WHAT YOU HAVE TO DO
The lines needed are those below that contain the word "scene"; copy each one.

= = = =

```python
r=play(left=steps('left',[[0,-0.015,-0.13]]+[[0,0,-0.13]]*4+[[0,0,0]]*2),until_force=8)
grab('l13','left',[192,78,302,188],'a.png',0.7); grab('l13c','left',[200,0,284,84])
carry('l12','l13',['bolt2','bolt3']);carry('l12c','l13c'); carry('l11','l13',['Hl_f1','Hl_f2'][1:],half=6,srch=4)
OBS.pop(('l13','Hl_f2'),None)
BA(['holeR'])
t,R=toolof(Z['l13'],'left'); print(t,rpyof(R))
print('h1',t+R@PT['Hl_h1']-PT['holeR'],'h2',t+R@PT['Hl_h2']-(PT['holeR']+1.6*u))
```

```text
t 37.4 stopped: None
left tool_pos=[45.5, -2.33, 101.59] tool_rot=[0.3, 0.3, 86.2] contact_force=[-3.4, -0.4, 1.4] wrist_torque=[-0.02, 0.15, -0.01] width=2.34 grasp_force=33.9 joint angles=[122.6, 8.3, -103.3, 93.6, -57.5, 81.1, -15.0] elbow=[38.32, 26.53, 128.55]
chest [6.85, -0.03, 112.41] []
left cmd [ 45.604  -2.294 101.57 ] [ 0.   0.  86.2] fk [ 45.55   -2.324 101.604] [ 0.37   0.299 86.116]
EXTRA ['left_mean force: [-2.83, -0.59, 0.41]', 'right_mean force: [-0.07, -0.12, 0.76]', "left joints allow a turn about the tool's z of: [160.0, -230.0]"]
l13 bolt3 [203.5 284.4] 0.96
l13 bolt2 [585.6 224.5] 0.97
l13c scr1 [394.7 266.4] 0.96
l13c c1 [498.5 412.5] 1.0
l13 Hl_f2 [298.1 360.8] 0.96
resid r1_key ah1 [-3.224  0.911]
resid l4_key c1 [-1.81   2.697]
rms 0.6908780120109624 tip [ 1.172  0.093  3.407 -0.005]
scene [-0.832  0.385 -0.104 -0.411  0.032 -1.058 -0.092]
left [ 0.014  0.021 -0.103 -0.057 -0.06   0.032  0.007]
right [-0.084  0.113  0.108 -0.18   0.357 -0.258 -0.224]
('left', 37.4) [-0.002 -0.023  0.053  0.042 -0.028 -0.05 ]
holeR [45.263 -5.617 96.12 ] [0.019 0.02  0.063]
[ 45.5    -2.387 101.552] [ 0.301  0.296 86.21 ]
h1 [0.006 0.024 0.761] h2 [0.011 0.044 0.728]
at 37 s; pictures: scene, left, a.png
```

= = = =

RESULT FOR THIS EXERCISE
scene [-0.832  0.385 -0.104 -0.411  0.032 -1.058 -0.092]
at 37 s; pictures: scene, left, a.png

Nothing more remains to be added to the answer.